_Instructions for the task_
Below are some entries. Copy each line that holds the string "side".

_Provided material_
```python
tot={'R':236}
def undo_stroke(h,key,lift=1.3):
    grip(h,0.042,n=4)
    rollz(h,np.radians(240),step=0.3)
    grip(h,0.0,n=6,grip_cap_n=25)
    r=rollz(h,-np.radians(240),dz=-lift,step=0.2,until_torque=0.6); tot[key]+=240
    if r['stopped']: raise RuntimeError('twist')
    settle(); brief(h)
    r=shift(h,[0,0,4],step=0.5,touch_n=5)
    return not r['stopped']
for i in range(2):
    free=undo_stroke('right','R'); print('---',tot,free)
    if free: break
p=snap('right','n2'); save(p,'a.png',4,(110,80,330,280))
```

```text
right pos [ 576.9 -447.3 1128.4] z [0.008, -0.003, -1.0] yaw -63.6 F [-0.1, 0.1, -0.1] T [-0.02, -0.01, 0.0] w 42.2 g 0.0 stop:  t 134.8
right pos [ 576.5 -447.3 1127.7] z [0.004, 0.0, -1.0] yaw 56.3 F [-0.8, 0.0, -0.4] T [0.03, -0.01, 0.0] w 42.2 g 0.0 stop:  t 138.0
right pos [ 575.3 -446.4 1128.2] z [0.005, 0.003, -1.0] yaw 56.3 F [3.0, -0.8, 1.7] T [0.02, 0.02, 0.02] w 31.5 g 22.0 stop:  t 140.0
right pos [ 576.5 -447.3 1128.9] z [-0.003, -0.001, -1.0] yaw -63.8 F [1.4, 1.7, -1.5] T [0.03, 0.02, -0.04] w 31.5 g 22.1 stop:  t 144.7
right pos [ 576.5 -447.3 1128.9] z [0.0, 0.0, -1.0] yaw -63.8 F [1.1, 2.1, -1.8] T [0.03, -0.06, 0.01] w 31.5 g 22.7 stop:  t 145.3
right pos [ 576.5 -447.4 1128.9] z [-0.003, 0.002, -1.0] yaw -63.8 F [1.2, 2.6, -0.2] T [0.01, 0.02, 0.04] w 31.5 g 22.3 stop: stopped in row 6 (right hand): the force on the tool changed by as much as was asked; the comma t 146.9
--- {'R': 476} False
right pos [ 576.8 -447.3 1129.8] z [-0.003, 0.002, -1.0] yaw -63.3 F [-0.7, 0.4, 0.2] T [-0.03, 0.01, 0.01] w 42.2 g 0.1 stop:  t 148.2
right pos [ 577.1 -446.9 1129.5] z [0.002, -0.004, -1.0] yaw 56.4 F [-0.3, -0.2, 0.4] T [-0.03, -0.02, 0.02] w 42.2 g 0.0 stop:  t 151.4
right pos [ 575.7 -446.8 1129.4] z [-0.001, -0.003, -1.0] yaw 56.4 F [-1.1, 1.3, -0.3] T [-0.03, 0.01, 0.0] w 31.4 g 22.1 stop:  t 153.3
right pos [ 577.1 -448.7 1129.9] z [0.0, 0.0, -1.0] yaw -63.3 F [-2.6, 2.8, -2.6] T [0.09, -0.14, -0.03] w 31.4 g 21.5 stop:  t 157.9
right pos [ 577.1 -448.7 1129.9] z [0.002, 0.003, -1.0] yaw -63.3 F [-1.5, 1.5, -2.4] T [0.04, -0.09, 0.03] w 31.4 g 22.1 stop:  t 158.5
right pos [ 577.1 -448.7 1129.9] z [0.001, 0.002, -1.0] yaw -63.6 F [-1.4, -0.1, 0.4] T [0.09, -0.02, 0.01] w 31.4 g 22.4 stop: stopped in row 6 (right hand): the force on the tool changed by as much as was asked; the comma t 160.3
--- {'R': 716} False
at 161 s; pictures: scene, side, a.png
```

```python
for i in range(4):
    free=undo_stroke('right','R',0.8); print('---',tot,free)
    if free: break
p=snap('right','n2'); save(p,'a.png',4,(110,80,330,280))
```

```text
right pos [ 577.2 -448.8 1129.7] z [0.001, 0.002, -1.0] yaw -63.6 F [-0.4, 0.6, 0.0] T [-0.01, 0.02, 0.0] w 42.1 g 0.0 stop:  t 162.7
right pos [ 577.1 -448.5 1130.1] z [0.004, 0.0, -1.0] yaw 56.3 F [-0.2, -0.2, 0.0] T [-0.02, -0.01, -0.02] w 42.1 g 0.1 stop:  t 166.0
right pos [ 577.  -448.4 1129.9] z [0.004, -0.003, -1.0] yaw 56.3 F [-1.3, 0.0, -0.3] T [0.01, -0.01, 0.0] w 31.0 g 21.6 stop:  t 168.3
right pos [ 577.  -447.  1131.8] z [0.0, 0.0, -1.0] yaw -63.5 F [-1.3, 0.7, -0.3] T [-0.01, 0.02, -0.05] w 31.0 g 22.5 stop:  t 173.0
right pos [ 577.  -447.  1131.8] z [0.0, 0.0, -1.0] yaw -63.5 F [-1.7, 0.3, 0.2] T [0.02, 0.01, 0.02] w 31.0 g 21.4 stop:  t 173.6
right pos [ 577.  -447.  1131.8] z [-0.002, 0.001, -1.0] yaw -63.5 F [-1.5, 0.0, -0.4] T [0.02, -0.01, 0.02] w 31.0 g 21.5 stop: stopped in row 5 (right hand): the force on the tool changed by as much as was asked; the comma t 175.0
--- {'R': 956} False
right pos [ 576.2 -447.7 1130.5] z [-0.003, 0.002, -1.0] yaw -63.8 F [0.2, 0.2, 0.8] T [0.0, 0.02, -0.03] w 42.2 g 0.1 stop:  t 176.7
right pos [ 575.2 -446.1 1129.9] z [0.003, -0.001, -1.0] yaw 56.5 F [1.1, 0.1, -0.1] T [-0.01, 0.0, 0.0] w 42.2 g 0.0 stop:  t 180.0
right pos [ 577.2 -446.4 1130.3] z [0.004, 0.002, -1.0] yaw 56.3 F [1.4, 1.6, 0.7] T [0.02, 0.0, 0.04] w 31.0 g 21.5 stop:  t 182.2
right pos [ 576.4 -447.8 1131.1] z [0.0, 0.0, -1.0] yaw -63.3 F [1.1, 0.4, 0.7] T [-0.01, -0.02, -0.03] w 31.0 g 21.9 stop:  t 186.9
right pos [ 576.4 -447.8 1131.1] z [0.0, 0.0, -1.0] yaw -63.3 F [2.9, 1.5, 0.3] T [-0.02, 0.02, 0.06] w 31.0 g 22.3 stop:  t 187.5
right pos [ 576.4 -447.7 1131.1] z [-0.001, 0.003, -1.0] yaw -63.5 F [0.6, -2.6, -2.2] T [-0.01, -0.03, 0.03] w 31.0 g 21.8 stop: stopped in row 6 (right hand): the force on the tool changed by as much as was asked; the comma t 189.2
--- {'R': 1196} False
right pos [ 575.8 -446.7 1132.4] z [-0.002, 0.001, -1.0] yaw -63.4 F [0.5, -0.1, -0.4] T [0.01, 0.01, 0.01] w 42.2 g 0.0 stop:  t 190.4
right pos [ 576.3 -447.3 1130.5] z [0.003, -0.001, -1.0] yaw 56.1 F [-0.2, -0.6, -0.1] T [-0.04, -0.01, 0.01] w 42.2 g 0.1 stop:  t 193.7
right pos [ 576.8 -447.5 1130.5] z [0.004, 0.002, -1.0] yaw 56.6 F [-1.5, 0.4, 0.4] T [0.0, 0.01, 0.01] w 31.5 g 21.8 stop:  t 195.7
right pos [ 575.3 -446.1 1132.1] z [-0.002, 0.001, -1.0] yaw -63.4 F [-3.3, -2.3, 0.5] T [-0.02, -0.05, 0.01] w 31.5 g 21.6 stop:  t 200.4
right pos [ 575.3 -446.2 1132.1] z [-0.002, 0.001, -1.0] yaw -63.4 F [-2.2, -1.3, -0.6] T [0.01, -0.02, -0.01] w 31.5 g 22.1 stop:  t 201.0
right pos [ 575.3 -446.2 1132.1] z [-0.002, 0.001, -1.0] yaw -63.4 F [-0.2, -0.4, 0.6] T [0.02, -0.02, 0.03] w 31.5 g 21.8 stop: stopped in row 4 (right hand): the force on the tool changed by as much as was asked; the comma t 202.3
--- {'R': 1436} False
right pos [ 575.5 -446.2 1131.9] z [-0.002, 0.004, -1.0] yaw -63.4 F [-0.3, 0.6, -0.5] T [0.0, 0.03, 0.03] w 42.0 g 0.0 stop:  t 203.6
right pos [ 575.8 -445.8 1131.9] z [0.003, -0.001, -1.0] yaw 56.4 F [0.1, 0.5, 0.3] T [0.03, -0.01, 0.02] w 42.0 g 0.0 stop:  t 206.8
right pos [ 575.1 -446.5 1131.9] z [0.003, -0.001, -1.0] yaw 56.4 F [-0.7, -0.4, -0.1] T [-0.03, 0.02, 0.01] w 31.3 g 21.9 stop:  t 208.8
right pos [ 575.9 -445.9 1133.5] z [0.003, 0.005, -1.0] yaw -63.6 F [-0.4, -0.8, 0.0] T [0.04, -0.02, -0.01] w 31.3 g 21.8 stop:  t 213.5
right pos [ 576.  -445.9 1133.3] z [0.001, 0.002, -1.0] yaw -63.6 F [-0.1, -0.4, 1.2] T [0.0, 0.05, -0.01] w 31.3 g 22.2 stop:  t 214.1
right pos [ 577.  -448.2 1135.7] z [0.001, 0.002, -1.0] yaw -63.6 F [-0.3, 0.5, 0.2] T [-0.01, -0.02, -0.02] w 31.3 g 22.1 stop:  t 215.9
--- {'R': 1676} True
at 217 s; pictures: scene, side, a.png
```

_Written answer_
at 161 s; pictures: scene, side, a.png
at 217 s; pictures: scene, side, a.png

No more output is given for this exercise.